BANKING giant HSBC has said it more than doubled half-year profits to £7 billion as the furore grows over the industry’s support for business.

The pressure on banks to show they are freeing up credit is unlikely to ease as HSBC’s performance meant UK players including Lloyds TSB, Barclays and RBS are on course to report a combined half-year profits haul in excess of £10bn this week.

HSBC, which generates a large slice of its profits from emerging markets, increased profits by 121% year-on-year in the first six months of 2010, or 34% to £6.3bn on an underlying basis.

The UK side of the business saw underlying profits rise 23% to £593m. The global results were helped by a sharp fall in bad debts, which dropped to their lowest level since the financial crisis, according to HSBC.

The leap in profits came despite a drop in trading revenues at its investment banking division, which was hit by “exceptional” stock market volatility in the second quarter of the year. The results followed a warning from Chancellor George Osborne that banks had an “economic obligation” to lend to businesses.

Business Secretary Vince Cable has called for dividends and bonuses to be targeted in a “carrot and stick” approach to boost lending to cash- strapped small firms.

HSBC risked stoking anger further by revealing a 39% hike in staff pay and bonuses at its Global Banking and Markets (GBM) division, to £1.6bn since the end of 2009.

It set aside total pay and benefits of $9.8bn (£6.2bn) across the group – up 7% on a year earlier.
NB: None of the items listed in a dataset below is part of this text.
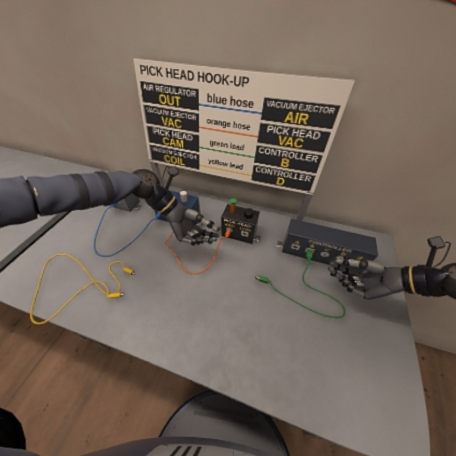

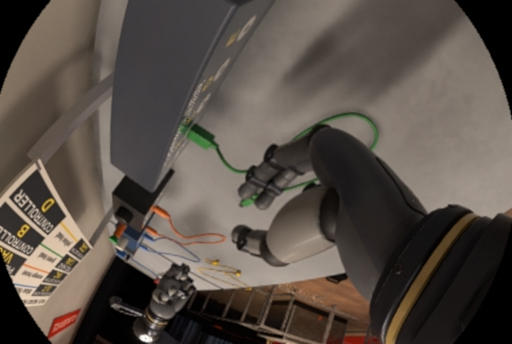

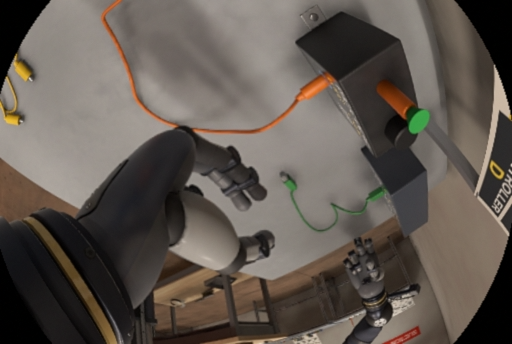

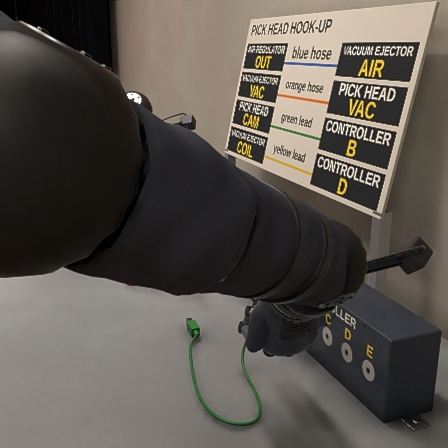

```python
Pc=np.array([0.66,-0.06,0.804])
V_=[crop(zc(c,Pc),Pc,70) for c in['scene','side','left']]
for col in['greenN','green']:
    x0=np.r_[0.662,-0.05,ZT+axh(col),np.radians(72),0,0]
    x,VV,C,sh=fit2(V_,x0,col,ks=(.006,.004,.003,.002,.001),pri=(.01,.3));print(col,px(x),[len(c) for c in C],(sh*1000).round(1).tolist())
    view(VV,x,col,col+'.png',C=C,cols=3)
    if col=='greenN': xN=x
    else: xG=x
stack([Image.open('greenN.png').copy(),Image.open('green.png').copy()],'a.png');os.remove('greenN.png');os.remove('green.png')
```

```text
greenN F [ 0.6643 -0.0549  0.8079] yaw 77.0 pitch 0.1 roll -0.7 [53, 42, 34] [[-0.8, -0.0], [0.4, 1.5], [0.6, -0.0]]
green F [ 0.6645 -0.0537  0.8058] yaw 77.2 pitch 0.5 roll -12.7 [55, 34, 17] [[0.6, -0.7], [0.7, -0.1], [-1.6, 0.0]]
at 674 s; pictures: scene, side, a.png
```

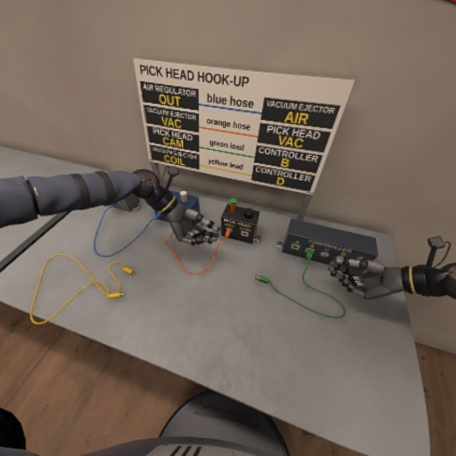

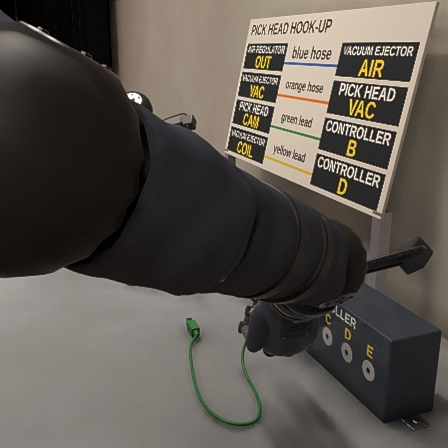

Michael Geoghegan, HSBC group chief executive, said the bank was braced for “intense public and political scrutiny”.

He added that the banking sector and regulators had a “responsibility” to take the next steps to free up the flow of credit and support the wider economy.

Lending was up 4% across all regions since the end of last year, and HSBC said demand for credit among businesses had increased, despite recent suggestions from the sector that there is a lack of appetite for borrowing.